To a large extent these increasingly inter-connected problems derive from the human population explosion – from 2 to 8 billion in one lifetime. I recall, from my participation in the 1994 UN Population Conference, that the (then) 185 member states representing the (then) 5.7 billion humans, judged it inappropriate to initiate far-reaching action to curb the population growth. As a result, the global ecological footprint is 56% above Earth’s carrying capacity. No way to run a planet.
The planetary interest
In 1989, working for Parliamentarians for Global Action, I developed the concept of the ‘planetary interest’ in PGA’s quarterly newsletter. The concept subsequently took the form of an edited book ‘The Planetary Interest: A new concept for the global age’ (UCL/Routledge/Rutgers; 1999), with chapters submitted by MPs from 20 major countries and foreword by UNSG Kofi Annan. We defined the planetary interest as:
”the interests of the planet, comprising
(1) the survival and viability of humanity, contingent on maintenance of the physical integrity of Earth and the protection of its ecological systems and biosphere from major anthropogenic change; and
(2) the universal improvement in the human condition in terms of basic human needs and fundamental human rights”.
Each country’s ‘legitimate national interest’ should be compatible with the planetary interest. ‘Legitimate global power’, as recognised by the global community properly assembled, would respond to the nature and severity of the global threat. The principle of subsidiarity, developed with insight and cogency by the EU, would apply to differentiate and legitimise power at the global-regional-national-sub-national levels.
Something similar was recently captured by Stewart Patrick (Sr. Fellow in Global Governance, Council on Foreign Relations) in his article: The International Order Isn’t Ready for the Climate Crisis: The case for a new planetary politics (Foreign Affairs Nov./Dec. 2021). A discourse on the conceptual congruence has been struck with the author.
The normative and the imperative
Action on existential threats is determined by the nation-state, with the UN acting as background researcher and negotiating arena. National action reflects more the domestic political scene than the international diplomatic compromise over voluntary ‘contributions’. Domestic politics continues to be interpreted simplistically through the unidimensional horizontal left-right axis. That framework is three centuries old, and is focused on normative political judgement over how we humans live within our national societies – essentially comprising two fundamental values, freedom and equality, in a competitive setting. The environmental crisis gets squeezed into this inappropriate thought-prism, and comes out unrecognisable.

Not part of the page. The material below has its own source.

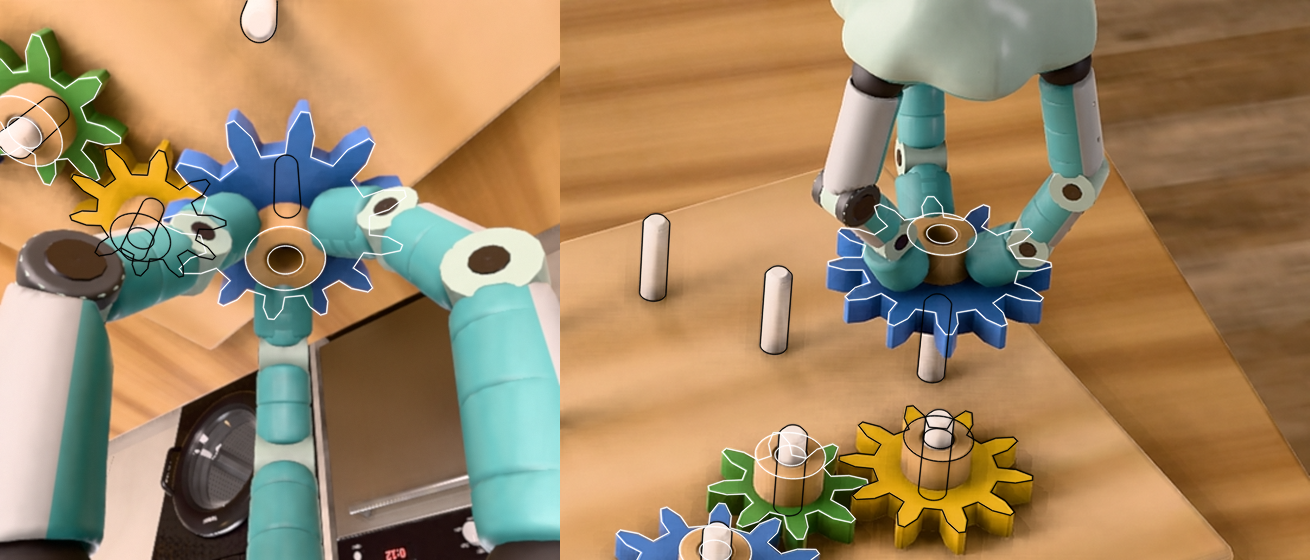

In 2009 as an MP, I advanced the idea that contemporary politics required an updated framework that took proper account of the existential crisis we face, particularly climate change. I proposed a two-dimensional axis, supplementing the horizontal normative axis (left-right) with a vertical axis (up-down) for the ‘imperative’ issues of survival against existential threats. Such a framework allows people – political representatives and voters – to move more freely left or right, according to personal view, while simultaneously judging the ‘existential politics’ on the basis of an imperative. Thus, sustainability becomes the third political value, and is not disfigured on the horizontal axis.
Proactive or reactive?
Qualitative steps forward in political history have been essentially reactive. Humanity has yet to demonstrate an ability to act proactively in transforming institutions and legal obligation to deal with a major common threat before it occurs.
The next few decades will determine whether we have that capability.